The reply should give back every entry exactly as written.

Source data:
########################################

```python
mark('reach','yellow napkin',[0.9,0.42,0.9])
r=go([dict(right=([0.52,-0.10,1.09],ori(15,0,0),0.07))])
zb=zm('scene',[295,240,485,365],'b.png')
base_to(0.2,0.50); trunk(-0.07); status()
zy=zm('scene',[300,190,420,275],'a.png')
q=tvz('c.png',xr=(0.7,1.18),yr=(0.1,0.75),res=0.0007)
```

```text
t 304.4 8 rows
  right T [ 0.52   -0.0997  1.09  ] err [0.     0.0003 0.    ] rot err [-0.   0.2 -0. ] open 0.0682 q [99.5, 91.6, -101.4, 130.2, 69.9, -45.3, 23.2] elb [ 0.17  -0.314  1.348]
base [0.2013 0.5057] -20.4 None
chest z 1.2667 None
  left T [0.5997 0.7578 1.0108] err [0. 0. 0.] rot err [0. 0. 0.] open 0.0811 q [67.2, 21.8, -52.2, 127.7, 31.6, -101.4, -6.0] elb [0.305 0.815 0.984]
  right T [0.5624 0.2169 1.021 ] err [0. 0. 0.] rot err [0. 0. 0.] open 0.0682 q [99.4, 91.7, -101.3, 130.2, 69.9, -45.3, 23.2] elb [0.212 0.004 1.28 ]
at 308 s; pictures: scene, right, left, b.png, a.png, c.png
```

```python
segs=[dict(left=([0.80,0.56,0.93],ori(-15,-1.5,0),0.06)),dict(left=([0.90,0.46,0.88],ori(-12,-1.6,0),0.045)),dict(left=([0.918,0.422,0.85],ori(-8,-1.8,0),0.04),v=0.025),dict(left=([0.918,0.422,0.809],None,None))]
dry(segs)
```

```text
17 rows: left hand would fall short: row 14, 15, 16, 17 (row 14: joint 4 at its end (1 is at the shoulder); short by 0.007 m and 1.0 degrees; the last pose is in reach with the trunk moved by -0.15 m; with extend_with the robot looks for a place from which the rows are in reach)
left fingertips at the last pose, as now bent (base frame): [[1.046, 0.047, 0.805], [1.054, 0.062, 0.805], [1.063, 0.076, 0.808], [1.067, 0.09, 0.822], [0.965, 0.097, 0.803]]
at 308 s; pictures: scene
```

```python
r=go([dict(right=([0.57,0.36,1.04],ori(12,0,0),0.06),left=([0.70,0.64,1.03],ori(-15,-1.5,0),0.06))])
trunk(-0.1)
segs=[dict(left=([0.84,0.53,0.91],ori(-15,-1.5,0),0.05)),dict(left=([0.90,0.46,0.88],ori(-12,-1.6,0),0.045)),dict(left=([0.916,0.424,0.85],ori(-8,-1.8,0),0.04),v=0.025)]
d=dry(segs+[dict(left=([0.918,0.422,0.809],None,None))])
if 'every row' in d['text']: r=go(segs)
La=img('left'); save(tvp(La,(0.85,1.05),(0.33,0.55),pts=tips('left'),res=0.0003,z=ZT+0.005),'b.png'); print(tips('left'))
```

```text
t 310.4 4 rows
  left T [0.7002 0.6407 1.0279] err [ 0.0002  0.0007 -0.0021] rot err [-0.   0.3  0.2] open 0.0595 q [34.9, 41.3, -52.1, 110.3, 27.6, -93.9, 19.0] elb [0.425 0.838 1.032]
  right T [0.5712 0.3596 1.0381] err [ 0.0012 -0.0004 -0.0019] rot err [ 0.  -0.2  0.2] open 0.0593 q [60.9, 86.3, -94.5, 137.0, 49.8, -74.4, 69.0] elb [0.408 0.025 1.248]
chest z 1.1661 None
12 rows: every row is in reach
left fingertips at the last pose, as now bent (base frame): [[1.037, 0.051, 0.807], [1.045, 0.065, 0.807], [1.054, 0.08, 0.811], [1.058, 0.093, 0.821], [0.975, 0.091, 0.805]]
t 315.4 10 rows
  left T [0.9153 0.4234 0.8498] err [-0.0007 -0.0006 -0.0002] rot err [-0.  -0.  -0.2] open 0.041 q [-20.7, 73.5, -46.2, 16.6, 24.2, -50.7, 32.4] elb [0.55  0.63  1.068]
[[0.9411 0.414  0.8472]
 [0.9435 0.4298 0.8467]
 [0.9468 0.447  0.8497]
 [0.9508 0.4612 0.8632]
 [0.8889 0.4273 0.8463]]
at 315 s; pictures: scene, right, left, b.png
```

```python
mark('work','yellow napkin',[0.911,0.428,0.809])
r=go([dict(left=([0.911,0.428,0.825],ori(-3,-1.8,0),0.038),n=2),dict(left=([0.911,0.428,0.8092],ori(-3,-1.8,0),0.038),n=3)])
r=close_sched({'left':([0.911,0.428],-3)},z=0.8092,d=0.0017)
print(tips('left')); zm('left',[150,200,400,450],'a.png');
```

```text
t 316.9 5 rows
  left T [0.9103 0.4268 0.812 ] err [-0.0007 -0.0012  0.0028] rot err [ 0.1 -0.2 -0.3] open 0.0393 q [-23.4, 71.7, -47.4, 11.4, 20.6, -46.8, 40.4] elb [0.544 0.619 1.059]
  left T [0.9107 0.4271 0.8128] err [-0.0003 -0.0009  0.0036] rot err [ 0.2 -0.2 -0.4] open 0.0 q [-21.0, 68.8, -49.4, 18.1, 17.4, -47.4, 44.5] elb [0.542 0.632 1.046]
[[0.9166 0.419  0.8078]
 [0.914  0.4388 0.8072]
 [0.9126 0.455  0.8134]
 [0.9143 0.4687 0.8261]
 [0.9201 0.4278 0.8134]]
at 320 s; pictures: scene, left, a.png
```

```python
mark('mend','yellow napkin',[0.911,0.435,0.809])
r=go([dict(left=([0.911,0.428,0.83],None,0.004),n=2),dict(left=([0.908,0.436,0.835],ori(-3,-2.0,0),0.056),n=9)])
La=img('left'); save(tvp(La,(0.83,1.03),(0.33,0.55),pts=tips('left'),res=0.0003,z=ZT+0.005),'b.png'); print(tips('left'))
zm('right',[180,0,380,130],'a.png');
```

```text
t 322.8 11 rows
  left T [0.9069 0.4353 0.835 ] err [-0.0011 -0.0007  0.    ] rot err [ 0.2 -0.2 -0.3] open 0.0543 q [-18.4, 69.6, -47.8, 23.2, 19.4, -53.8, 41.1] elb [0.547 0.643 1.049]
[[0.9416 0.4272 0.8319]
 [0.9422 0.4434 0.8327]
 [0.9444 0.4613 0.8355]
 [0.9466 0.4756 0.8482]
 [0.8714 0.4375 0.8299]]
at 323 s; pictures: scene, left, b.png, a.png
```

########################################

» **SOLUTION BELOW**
```python
mark('reach','yellow napkin',[0.9,0.42,0.9])
r=go([dict(right=([0.52,-0.10,1.09],ori(15,0,0),0.07))])
zb=zm('scene',[295,240,485,365],'b.png')
base_to(0.2,0.50); trunk(-0.07); status()
zy=zm('scene',[300,190,420,275],'a.png')
q=tvz('c.png',xr=(0.7,1.18),yr=(0.1,0.75),res=0.0007)
```

```text
t 304.4 8 rows
  right T [ 0.52   -0.0997  1.09  ] err [0.     0.0003 0.    ] rot err [-0.   0.2 -0. ] open 0.0682 q [99.5, 91.6, -101.4, 130.2, 69.9, -45.3, 23.2] elb [ 0.17  -0.314  1.348]
base [0.2013 0.5057] -20.4 None
chest z 1.2667 None
  left T [0.5997 0.7578 1.0108] err [0. 0. 0.] rot err [0. 0. 0.] open 0.0811 q [67.2, 21.8, -52.2, 127.7, 31.6, -101.4, -6.0] elb [0.305 0.815 0.984]
  right T [0.5624 0.2169 1.021 ] err [0. 0. 0.] rot err [0. 0. 0.] open 0.0682 q [99.4, 91.7, -101.3, 130.2, 69.9, -45.3, 23.2] elb [0.212 0.004 1.28 ]
at 308 s; pictures: scene, right, left, b.png, a.png, c.png
```

```python
segs=[dict(left=([0.80,0.56,0.93],ori(-15,-1.5,0),0.06)),dict(left=([0.90,0.46,0.88],ori(-12,-1.6,0),0.045)),dict(left=([0.918,0.422,0.85],ori(-8,-1.8,0),0.04),v=0.025),dict(left=([0.918,0.422,0.809],None,None))]
dry(segs)
```

```text
17 rows: left hand would fall short: row 14, 15, 16, 17 (row 14: joint 4 at its end (1 is at the shoulder); short by 0.007 m and 1.0 degrees; the last pose is in reach with the trunk moved by -0.15 m; with extend_with the robot looks for a place from which the rows are in reach)
left fingertips at the last pose, as now bent (base frame): [[1.046, 0.047, 0.805], [1.054, 0.062, 0.805], [1.063, 0.076, 0.808], [1.067, 0.09, 0.822], [0.965, 0.097, 0.803]]
at 308 s; pictures: scene
```

```python
r=go([dict(right=([0.57,0.36,1.04],ori(12,0,0),0.06),left=([0.70,0.64,1.03],ori(-15,-1.5,0),0.06))])
trunk(-0.1)
segs=[dict(left=([0.84,0.53,0.91],ori(-15,-1.5,0),0.05)),dict(left=([0.90,0.46,0.88],ori(-12,-1.6,0),0.045)),dict(left=([0.916,0.424,0.85],ori(-8,-1.8,0),0.04),v=0.025)]
d=dry(segs+[dict(left=([0.918,0.422,0.809],None,None))])
if 'every row' in d['text']: r=go(segs)
La=img('left'); save(tvp(La,(0.85,1.05),(0.33,0.55),pts=tips('left'),res=0.0003,z=ZT+0.005),'b.png'); print(tips('left'))
```

```text
t 310.4 4 rows
  left T [0.7002 0.6407 1.0279] err [ 0.0002  0.0007 -0.0021] rot err [-0.   0.3  0.2] open 0.0595 q [34.9, 41.3, -52.1, 110.3, 27.6, -93.9, 19.0] elb [0.425 0.838 1.032]
  right T [0.5712 0.3596 1.0381] err [ 0.0012 -0.0004 -0.0019] rot err [ 0.  -0.2  0.2] open 0.0593 q [60.9, 86.3, -94.5, 137.0, 49.8, -74.4, 69.0] elb [0.408 0.025 1.248]
chest z 1.1661 None
12 rows: every row is in reach
left fingertips at the last pose, as now bent (base frame): [[1.037, 0.051, 0.807], [1.045, 0.065, 0.807], [1.054, 0.08, 0.811], [1.058, 0.093, 0.821], [0.975, 0.091, 0.805]]
t 315.4 10 rows
  left T [0.9153 0.4234 0.8498] err [-0.0007 -0.0006 -0.0002] rot err [-0.  -0.  -0.2] open 0.041 q [-20.7, 73.5, -46.2, 16.6, 24.2, -50.7, 32.4] elb [0.55  0.63  1.068]
[[0.9411 0.414  0.8472]
 [0.9435 0.4298 0.8467]
 [0.9468 0.447  0.8497]
 [0.9508 0.4612 0.8632]
 [0.8889 0.4273 0.8463]]
at 315 s; pictures: scene, right, left, b.png
```

```python
mark('work','yellow napkin',[0.911,0.428,0.809])
r=go([dict(left=([0.911,0.428,0.825],ori(-3,-1.8,0),0.038),n=2),dict(left=([0.911,0.428,0.8092],ori(-3,-1.8,0),0.038),n=3)])
r=close_sched({'left':([0.911,0.428],-3)},z=0.8092,d=0.0017)
print(tips('left')); zm('left',[150,200,400,450],'a.png');
```

```text
t 316.9 5 rows
  left T [0.9103 0.4268 0.812 ] err [-0.0007 -0.0012  0.0028] rot err [ 0.1 -0.2 -0.3] open 0.0393 q [-23.4, 71.7, -47.4, 11.4, 20.6, -46.8, 40.4] elb [0.544 0.619 1.059]
  left T [0.9107 0.4271 0.8128] err [-0.0003 -0.0009  0.0036] rot err [ 0.2 -0.2 -0.4] open 0.0 q [-21.0, 68.8, -49.4, 18.1, 17.4, -47.4, 44.5] elb [0.542 0.632 1.046]
[[0.9166 0.419  0.8078]
 [0.914  0.4388 0.8072]
 [0.9126 0.455  0.8134]
 [0.9143 0.4687 0.8261]
 [0.9201 0.4278 0.8134]]
at 320 s; pictures: scene, left, a.png
```

```python
mark('mend','yellow napkin',[0.911,0.435,0.809])
r=go([dict(left=([0.911,0.428,0.83],None,0.004),n=2),dict(left=([0.908,0.436,0.835],ori(-3,-2.0,0),0.056),n=9)])
La=img('left'); save(tvp(La,(0.83,1.03),(0.33,0.55),pts=tips('left'),res=0.0003,z=ZT+0.005),'b.png'); print(tips('left'))
zm('right',[180,0,380,130],'a.png');
```

```text
t 322.8 11 rows
  left T [0.9069 0.4353 0.835 ] err [-0.0011 -0.0007  0.    ] rot err [ 0.2 -0.2 -0.3] open 0.0543 q [-18.4, 69.6, -47.8, 23.2, 19.4, -53.8, 41.1] elb [0.547 0.643 1.049]
[[0.9416 0.4272 0.8319]
 [0.9422 0.4434 0.8327]
 [0.9444 0.4613 0.8355]
 [0.9466 0.4756 0.8482]
 [0.8714 0.4375 0.8299]]
at 323 s; pictures: scene, left, b.png, a.png
```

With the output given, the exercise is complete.